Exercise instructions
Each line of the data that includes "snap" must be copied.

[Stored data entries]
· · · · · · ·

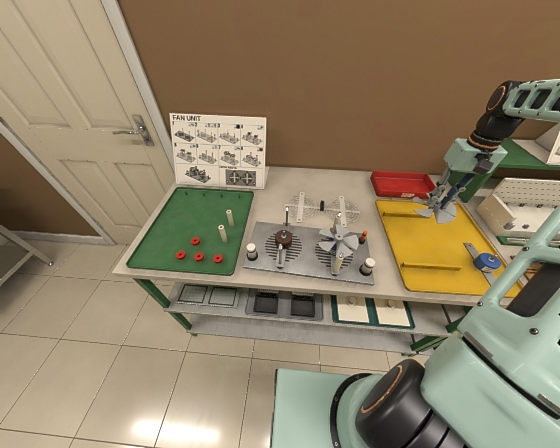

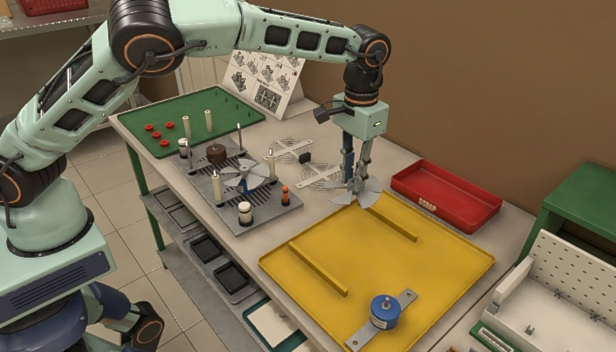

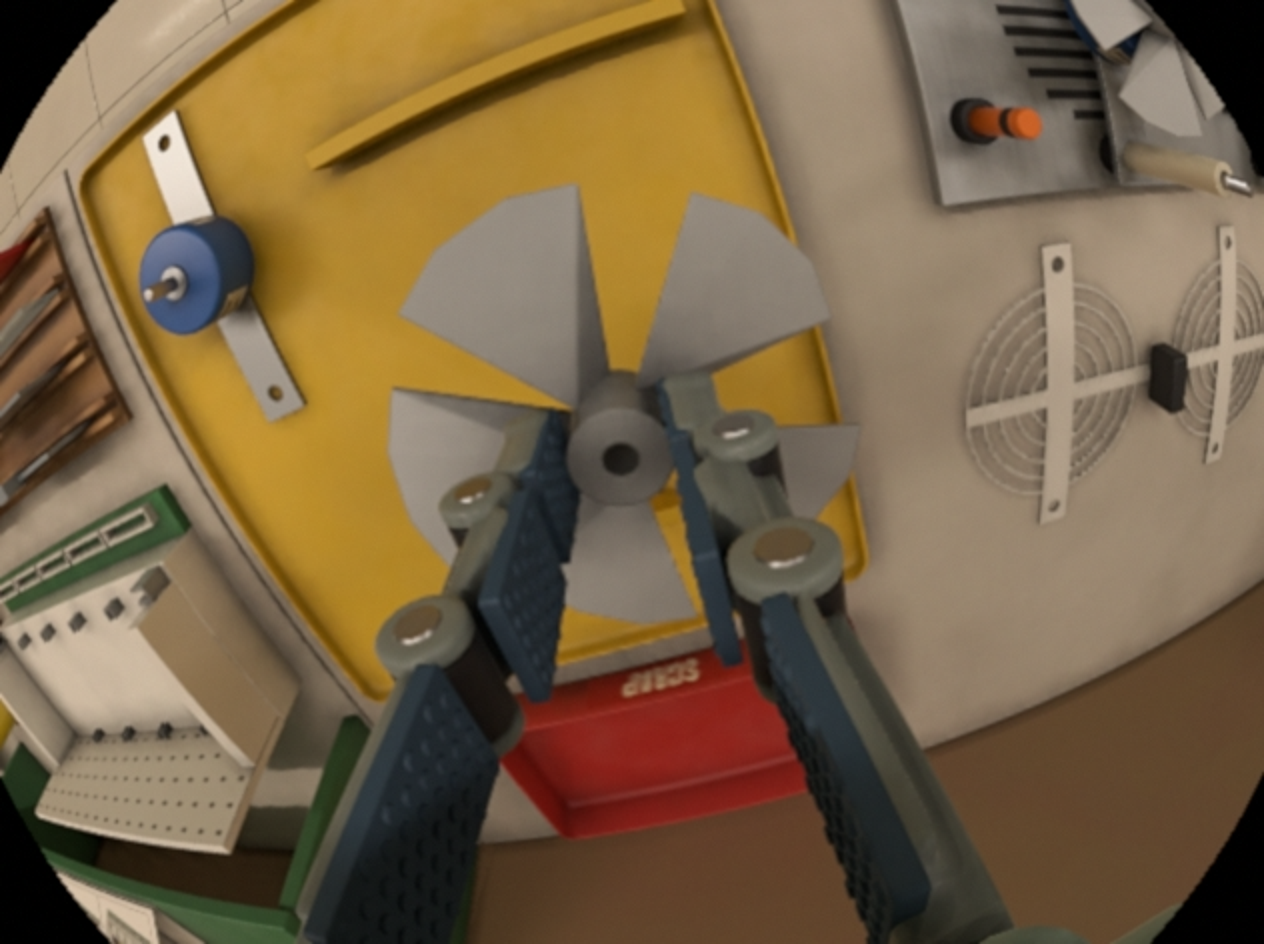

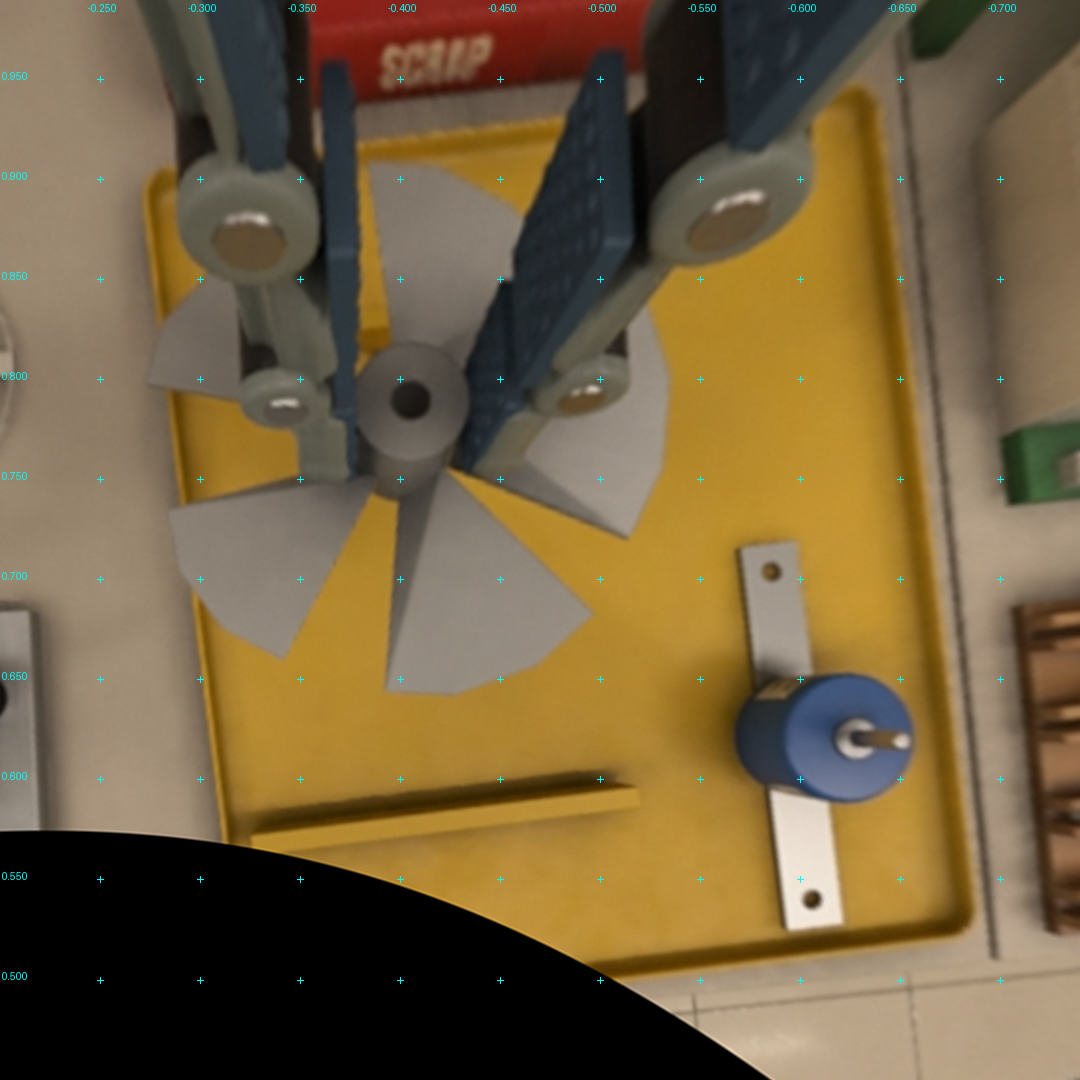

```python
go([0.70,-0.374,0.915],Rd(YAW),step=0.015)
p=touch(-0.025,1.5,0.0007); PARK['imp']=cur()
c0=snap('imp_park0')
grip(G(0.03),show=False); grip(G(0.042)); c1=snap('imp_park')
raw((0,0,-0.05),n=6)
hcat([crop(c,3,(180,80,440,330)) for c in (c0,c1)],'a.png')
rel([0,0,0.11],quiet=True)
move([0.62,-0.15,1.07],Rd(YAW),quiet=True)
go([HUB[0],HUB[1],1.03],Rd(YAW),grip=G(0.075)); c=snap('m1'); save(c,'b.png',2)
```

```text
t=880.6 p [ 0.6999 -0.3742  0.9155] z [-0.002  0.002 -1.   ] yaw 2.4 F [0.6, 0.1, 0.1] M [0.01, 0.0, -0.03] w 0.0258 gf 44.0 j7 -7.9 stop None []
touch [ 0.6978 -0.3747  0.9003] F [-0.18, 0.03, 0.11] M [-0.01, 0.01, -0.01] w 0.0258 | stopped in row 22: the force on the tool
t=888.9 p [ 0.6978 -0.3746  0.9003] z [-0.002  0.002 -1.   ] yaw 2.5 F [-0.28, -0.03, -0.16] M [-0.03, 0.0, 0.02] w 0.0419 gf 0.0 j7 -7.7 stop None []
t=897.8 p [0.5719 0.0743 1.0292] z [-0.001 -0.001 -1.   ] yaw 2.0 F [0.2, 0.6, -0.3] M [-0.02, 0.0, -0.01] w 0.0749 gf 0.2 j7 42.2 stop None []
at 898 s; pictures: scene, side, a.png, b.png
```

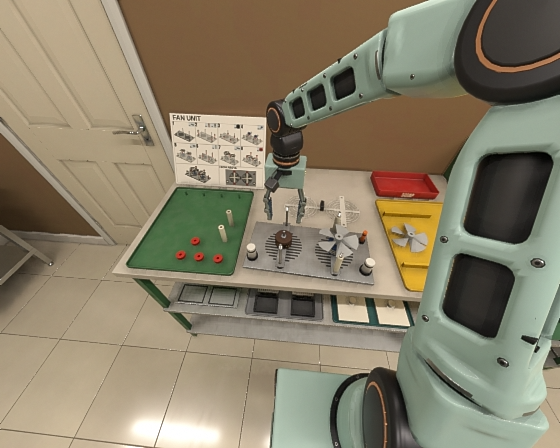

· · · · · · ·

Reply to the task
c0=snap('imp_park0')
grip(G(0.03),show=False); grip(G(0.042)); c1=snap('imp_park')
go([HUB[0],HUB[1],1.03],Rd(YAW),grip=G(0.075)); c=snap('m1'); save(c,'b.png',2)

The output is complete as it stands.